Russischer Kampfjet stürzt über Wohnviertel ab

Eine Explosion erschüttert ein achtstöckiges Wohnhaus im russischen Jejsk, dann sind kleinere Detonationen zu hören. Mindestens 15 Menschen sterben, zahlreiche weitere werden verletzt.

Nach dem Absturz eines russischen Kampfflugzeugs in einem Wohngebiet in Jejsk im Süden Russlands ist die Zahl der Toten auf 15 gestiegen. Unter ihnen seien auch drei Kinder, teilten die russischen Behörden am Dienstag mit. Am Nachmittag wurde demnach noch ein Toter in den Trümmern eines Hauses gefunden. Am Montagabend war nach dem Absturz des Kampfjets vom Typ Su-34, der auch im Krieg gegen die Ukraine eingesetzt wird, von sechs Toten die Rede gewesen. Weitere Tote wurden am Dienstag gefunden. 25 Menschen seien verletzt worden.

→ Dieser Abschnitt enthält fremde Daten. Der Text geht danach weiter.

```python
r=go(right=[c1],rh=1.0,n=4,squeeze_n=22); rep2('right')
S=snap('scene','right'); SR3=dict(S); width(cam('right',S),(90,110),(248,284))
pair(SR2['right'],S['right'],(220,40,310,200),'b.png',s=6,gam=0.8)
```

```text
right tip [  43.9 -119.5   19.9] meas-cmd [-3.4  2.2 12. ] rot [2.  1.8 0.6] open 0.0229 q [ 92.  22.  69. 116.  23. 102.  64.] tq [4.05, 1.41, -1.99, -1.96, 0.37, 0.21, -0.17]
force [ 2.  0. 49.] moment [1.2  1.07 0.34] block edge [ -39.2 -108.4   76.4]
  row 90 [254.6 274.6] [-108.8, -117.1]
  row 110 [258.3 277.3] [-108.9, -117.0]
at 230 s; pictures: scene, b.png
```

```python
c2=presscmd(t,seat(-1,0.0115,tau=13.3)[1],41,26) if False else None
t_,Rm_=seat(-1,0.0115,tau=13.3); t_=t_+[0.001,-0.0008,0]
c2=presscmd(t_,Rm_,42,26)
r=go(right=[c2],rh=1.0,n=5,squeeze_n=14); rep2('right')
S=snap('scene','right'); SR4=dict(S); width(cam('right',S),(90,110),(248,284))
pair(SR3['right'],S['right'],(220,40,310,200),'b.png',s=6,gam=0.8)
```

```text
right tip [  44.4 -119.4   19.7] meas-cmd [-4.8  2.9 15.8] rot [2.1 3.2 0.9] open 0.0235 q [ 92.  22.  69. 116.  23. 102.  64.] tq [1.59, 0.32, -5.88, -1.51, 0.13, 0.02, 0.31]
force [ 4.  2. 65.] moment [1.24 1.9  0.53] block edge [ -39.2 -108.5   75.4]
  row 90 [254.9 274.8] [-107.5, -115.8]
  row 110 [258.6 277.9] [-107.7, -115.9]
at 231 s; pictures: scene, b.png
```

Einige Bewohner des in Brand geratenen Hauses starben, als sie aus den oberen Etagen sprangen, um sich vor den Flammen zu retten, wie die Vize-Gouverneurin Anna Minkowa mitteilte. Präsident Wladimir Putin sei in tiefer Trauer mit jenen Familien verbunden, «die ihre Nächsten im Zuge dieser Katastrophe verloren haben», sagte Kremlsprecher Dmitri Peskow.

Nach Angaben des Verteidigungsministeriums stürzte die Maschine wegen eines technischen Defekts ab, ein Triebwerk soll in Brand geraten sein. Die Piloten konnten sich retten. Die Maschine war den Angaben nach auf einem Übungsflug gewesen und hatte keine Munition an Bord.

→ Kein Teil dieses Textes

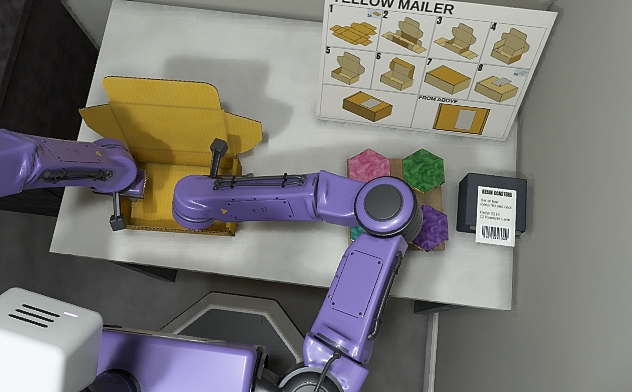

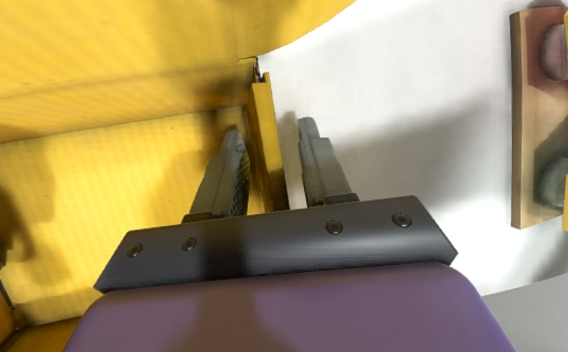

Absturzstelle nahe einer Schule

Insgesamt sind nach Behördenangaben 72 Wohnungen zerstört worden, mehr als 500 Menschen mussten in Sicherheit gebracht werden. Vier Verletzte seien ins Regionalkrankenhaus von Krasnodar gebracht worden, die anderen würden in Jejsk im Krankenhaus versorgt, hieß es. Die Verletzten erhielten neben medizinischer auch psychologische Hilfe, teilte Gesundheitsminister Michail Muraschko, der selbst in dem Ort am Asowschen Meer war, in der Nacht mit.

Der Kampfbomber fiel kurz nach dem Start direkt neben ein achtstöckiges Wohnhaus, das zum Teil in Brand gesetzt wurde. Etwa 300 Meter von der Stelle entfernt steht eine Schule, in der zum Zeitpunkt russischen Medien zufolge 600 Schüler waren. Verletzt wurde dort niemand.

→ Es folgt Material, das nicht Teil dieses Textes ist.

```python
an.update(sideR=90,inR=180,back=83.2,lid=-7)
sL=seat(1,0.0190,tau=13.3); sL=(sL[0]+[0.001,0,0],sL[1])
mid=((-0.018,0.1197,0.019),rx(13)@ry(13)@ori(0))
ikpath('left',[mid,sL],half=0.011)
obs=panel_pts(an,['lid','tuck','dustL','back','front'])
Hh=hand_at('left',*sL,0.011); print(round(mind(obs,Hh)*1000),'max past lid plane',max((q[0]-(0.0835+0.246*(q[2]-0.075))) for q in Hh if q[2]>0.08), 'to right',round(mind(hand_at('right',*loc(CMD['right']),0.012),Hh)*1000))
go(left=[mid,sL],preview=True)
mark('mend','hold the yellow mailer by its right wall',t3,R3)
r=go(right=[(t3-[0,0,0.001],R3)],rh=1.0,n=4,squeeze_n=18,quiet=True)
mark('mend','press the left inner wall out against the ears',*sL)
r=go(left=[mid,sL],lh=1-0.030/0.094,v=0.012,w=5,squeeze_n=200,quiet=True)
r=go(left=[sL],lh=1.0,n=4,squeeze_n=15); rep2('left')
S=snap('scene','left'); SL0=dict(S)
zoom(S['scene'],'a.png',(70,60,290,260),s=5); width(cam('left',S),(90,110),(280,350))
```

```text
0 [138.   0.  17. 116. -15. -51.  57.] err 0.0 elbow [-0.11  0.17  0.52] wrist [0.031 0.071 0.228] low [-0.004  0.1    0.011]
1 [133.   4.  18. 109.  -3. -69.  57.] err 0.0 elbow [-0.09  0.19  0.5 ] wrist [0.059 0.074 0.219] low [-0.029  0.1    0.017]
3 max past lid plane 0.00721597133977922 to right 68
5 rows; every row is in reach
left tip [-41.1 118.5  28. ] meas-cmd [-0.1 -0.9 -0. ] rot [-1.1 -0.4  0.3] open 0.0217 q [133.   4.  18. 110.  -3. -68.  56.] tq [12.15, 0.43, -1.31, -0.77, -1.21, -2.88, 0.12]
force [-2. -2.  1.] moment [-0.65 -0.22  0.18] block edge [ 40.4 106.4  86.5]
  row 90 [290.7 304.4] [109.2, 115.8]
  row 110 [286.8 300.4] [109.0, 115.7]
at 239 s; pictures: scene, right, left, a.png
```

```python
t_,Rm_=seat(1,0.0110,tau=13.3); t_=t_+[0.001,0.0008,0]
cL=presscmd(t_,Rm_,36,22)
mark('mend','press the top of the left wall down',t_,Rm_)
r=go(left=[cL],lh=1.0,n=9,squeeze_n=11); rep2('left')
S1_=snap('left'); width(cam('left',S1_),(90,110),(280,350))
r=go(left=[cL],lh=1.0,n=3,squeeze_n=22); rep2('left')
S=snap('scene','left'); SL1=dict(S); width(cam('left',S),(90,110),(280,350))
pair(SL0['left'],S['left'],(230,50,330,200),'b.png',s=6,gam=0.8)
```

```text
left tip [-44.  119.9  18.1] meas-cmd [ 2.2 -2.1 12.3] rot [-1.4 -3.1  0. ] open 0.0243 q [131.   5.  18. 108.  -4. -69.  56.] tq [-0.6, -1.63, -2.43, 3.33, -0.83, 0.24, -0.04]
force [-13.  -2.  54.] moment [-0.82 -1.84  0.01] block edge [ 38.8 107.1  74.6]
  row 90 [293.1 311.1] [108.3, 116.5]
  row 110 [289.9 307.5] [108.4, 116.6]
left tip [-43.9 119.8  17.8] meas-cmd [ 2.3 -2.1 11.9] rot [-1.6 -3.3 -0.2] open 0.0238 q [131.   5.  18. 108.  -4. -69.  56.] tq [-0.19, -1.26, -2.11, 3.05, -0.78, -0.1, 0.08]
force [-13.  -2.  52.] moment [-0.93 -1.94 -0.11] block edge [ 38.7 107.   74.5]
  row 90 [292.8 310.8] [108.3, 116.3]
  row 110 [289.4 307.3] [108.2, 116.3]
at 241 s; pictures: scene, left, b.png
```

Videos aus der Stadt zeigten eine große Explosion dicht an dem Hochhaus. Dann waren kleinere Detonationen zu hören. Ein Teil des Gebäudes fing bis zum Dach hinauf Feuer. Die Sprecherin des inhaftierten Kremlgegners Alexej Nawalny, Kira Jarmysch, sagte, dass russische Kampfjets jetzt nicht nur in der Ukraine Wohnhäuser zerstörten, sondern auch in der Heimat. «Nichts davon gäbe es, wenn Putin nicht diesen Krieg begonnen hätte.»